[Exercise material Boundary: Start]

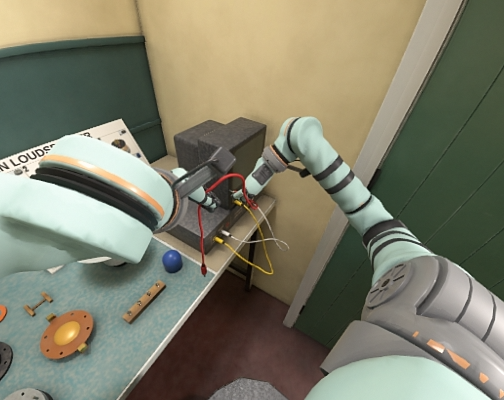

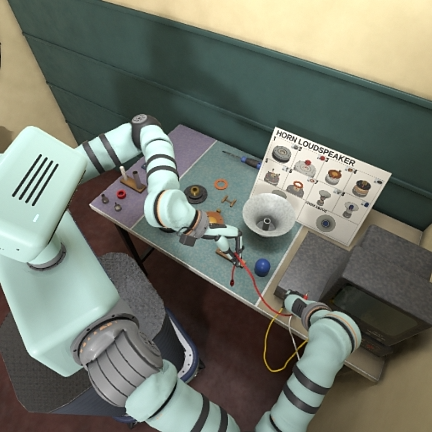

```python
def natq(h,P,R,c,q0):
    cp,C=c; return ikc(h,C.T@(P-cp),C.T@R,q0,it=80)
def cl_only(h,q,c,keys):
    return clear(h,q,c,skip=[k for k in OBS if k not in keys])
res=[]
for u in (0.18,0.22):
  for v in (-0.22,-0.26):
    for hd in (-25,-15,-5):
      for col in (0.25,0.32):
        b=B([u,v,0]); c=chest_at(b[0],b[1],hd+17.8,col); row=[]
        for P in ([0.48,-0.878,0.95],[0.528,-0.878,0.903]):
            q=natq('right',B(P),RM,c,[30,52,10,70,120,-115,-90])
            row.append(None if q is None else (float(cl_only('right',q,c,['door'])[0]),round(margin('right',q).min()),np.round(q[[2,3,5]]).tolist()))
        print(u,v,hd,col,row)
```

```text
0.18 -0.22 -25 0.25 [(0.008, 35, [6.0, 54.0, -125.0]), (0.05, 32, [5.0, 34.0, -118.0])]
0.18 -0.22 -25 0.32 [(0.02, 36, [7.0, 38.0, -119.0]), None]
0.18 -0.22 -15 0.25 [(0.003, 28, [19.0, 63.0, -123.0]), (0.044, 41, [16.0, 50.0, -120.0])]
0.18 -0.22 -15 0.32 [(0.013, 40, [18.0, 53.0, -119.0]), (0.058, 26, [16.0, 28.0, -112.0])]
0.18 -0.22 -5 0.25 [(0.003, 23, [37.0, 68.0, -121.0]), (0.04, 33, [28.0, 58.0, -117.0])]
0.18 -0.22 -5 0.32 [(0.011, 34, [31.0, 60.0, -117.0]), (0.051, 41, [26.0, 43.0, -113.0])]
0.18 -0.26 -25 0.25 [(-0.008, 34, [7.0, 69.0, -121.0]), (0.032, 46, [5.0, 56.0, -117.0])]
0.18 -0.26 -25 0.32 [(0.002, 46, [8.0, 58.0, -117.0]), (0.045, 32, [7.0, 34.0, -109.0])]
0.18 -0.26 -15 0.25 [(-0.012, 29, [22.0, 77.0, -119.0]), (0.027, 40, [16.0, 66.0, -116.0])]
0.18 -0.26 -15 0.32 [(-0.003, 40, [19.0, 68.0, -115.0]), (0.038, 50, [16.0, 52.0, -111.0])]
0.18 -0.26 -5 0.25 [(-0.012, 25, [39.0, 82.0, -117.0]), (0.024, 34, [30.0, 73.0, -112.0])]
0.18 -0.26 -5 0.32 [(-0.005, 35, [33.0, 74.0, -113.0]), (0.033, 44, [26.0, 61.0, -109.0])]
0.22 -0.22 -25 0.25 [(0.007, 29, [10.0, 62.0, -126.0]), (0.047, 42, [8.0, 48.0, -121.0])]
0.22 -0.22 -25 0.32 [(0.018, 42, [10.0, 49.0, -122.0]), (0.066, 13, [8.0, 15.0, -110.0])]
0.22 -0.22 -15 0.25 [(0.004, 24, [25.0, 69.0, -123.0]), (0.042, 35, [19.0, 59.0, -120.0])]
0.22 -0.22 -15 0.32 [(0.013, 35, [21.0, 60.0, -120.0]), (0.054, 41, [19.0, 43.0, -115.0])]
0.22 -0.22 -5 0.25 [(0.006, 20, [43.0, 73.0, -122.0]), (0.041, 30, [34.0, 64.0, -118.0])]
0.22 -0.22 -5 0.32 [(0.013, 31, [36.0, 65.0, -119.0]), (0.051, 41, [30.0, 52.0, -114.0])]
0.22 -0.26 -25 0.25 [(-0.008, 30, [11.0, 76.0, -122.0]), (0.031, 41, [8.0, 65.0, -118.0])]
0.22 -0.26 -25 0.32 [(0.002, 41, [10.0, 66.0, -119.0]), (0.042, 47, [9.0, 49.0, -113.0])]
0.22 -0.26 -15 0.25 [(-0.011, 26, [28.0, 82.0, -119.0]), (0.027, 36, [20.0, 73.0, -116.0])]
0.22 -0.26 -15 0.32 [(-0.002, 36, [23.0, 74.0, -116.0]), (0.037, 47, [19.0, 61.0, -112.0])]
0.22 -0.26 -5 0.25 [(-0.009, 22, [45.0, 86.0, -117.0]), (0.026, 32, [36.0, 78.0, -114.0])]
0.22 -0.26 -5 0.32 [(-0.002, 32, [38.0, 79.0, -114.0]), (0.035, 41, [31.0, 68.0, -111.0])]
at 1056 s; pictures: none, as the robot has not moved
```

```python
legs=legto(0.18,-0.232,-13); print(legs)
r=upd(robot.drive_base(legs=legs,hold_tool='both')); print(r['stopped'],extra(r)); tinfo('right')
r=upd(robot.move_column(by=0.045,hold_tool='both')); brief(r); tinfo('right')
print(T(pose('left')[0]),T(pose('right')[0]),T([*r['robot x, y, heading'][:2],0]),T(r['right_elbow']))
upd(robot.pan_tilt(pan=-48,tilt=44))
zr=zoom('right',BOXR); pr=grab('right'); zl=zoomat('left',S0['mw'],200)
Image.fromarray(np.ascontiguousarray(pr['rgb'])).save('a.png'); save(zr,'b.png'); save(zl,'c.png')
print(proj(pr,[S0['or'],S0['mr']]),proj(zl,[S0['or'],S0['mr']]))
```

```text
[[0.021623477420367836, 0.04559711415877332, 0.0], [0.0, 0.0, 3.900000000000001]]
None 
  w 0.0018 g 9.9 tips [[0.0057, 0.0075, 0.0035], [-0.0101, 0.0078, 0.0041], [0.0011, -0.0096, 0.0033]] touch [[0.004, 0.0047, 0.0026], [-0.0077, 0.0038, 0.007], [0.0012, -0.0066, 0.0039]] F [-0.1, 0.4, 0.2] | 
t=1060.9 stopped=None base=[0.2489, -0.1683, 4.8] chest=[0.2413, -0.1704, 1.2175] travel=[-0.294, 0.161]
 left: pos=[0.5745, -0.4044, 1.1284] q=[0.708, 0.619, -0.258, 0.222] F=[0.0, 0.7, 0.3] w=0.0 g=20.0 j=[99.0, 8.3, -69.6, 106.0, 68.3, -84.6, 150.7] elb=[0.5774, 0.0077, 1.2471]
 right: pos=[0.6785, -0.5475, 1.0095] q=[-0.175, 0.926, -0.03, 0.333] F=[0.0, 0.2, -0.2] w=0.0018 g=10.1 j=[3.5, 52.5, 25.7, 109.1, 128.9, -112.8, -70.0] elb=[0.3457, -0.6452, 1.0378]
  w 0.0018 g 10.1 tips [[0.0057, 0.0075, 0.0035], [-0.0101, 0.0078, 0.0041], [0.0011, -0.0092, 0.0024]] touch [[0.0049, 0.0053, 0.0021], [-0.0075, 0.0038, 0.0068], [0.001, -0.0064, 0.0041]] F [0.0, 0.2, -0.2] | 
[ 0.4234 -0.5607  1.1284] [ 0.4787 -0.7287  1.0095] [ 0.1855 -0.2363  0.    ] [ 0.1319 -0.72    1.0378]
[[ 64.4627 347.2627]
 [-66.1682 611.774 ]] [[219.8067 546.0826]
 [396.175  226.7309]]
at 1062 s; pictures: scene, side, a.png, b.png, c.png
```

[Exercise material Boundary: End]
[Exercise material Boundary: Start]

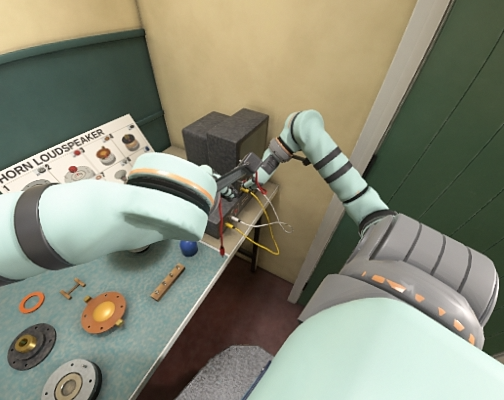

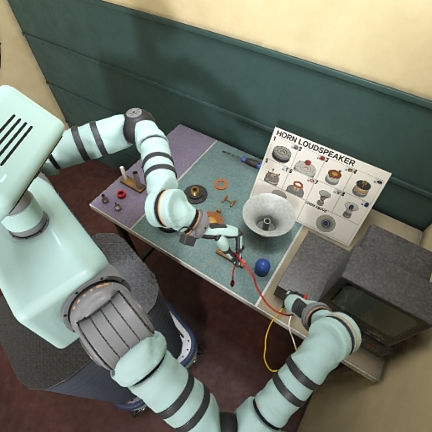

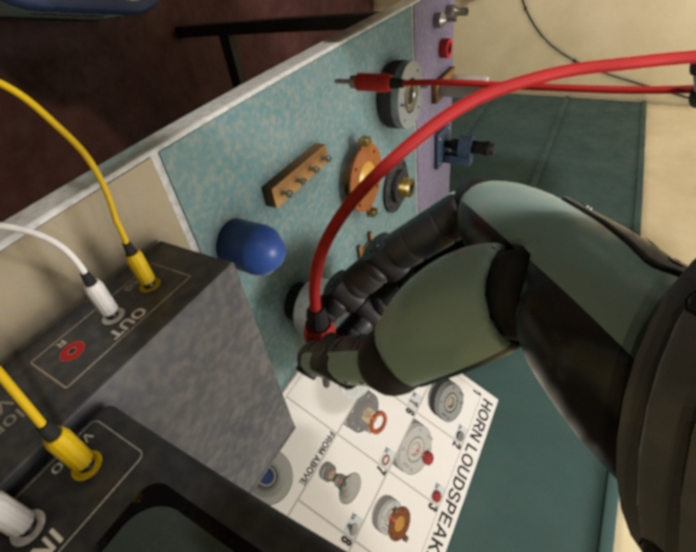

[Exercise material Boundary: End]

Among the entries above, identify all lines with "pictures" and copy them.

at 1056 s; pictures: none, as the robot has not moved
at 1062 s; pictures: scene, side, a.png, b.png, c.png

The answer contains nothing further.